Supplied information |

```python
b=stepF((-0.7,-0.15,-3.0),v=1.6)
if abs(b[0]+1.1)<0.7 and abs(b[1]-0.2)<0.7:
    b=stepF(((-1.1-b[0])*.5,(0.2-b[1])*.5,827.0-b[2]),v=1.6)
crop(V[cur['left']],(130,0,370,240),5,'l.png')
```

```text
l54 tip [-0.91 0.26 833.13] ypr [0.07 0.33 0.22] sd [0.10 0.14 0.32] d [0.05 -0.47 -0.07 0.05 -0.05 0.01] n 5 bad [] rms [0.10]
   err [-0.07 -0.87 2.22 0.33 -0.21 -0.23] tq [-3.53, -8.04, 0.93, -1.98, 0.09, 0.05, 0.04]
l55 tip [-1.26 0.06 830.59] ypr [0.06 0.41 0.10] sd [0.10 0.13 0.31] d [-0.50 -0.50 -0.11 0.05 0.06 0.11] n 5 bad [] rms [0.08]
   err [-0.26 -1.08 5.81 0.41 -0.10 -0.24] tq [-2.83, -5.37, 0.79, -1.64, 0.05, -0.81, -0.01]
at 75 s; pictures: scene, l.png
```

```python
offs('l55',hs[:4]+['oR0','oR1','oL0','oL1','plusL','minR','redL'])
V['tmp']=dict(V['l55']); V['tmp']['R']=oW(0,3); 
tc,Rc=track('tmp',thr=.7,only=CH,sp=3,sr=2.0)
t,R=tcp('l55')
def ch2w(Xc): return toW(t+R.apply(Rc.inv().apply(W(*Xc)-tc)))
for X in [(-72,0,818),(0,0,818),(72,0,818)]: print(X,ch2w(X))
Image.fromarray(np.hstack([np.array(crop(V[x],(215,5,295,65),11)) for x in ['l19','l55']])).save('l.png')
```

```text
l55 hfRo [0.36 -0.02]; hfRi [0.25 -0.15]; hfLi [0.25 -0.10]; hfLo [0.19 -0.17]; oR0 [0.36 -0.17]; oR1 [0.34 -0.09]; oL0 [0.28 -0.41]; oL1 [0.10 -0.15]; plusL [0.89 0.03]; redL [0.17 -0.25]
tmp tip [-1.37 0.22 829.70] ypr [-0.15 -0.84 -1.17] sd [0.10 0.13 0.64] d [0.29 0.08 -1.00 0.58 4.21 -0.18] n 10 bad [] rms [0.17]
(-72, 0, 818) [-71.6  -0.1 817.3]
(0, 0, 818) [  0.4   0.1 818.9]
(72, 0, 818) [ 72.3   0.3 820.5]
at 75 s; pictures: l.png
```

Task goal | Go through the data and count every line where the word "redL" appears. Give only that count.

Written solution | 2